Do Difficult Things Every Day.

 

This is going to be a short post, mostly because the concept can be summed up in those five words.  At a round table Q&A at our recent conference there was a question which was asked related to breaking through mental barriers – how do you do it.  The truth is I wish I had a better answer for the inquirer than I did at the time, but it did give me something to think about the entire next day.  What is it about some people who seem to “smash it” every day?  Those guys and girls at your gym or at the bar who have battle scars and wicked-awesome stories about experiences they’ve had in life and surpassing difficult moments.  Meanwhile, we’re relegated to telling the story about the one time we bought the two-ply instead of the three-ply toilet paper, and how our spouse was really unhappy with the outcome.  What is the difference between these individuals and ourselves?  Assuming that the person at the bar or the gym isn’t a bald-faced liar, the truth is that they have learned two things in life which many of us fail to.

Transferability

The first thing which has been learned by these individuals is that hard work and difficult tasks have a semi-transferable nature.  It can be summarized by the expression “nothing succeeds like success.”  These individuals have come to the realization that for each of us, we cannot expect to do simple, mundane, and pedestrian things in our lives and expect the gym or our diet to be any different.  We have this expectation that we can go in, do the base minimum at the 8-5 job, put in minimal effort at being a parent or spouse, and take our friendships for granted…and then go gonzo in the gym.  Life doesn’t seem to work like that.  When we set limitations around our safety and fear of failure at one aspect of our lives, we eventually do two things:

  1. We experience dissatisfaction and failure in that one aspect.
  2. We run the risk of that transferable nature leaking into mediocrity in all facets of our lives.

Failing Forward

The second thing that these individuals have learned is that there is a success to be found in failing at great and difficult tasks.  We are a very interesting culture.  We celebrate the victor and lampoon the loser in a great many areas.  We denigrate the outcome rather than celebrate the performance.  The truth is that in competition there  must be a winner and loser.  That’s a statement of fact.  However, we have taken the same sort of approach to our work performance, our relationships, and our hobbies…areas in which shades of grey exist.  We live in safety – avoiding challenging projects, tough assignments, or difficult topics.  We then celebrate what was an assured victory with absurd levels of aplomb.  We sing “We are the Champions” and we have a celebratory meal.  Meanwhile, at no time was the outcome ever in doubt.  The reason we do so is because our ego is too fragile to accept the possibility of failure, so we have recast certain victory in the lens of “certain victory…because I am involved” (and thereby inflate our self-worth) and when we run up against something which challenges that preconception, we shrink away.

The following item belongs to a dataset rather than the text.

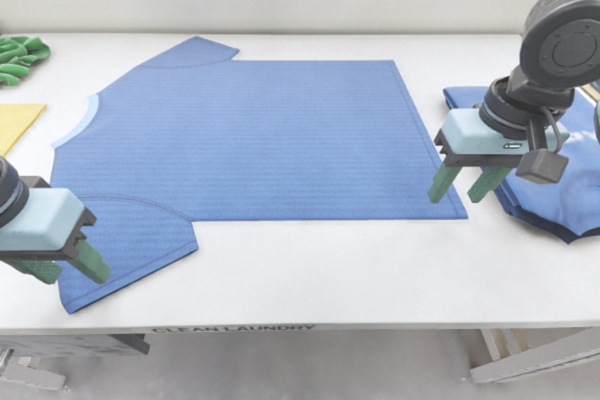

These celebrated individuals have learned that failure can be a victory.  Knowing your limits requires testing your limits.  It requires learning that much more than any other person around you, the boundaries of what you could do today become the scaffolding upon which the challenges of tomorrow will be girded.  You have built a framework that isn’t supported by a fragile ego and cupcake opponents, but is instead based upon the culmination of wins, losses, and learning experiences which have created in you a force.  A force…a constancy…a power – determined to test every self-imposed limitation in your life until you determine and discover what truly is possible.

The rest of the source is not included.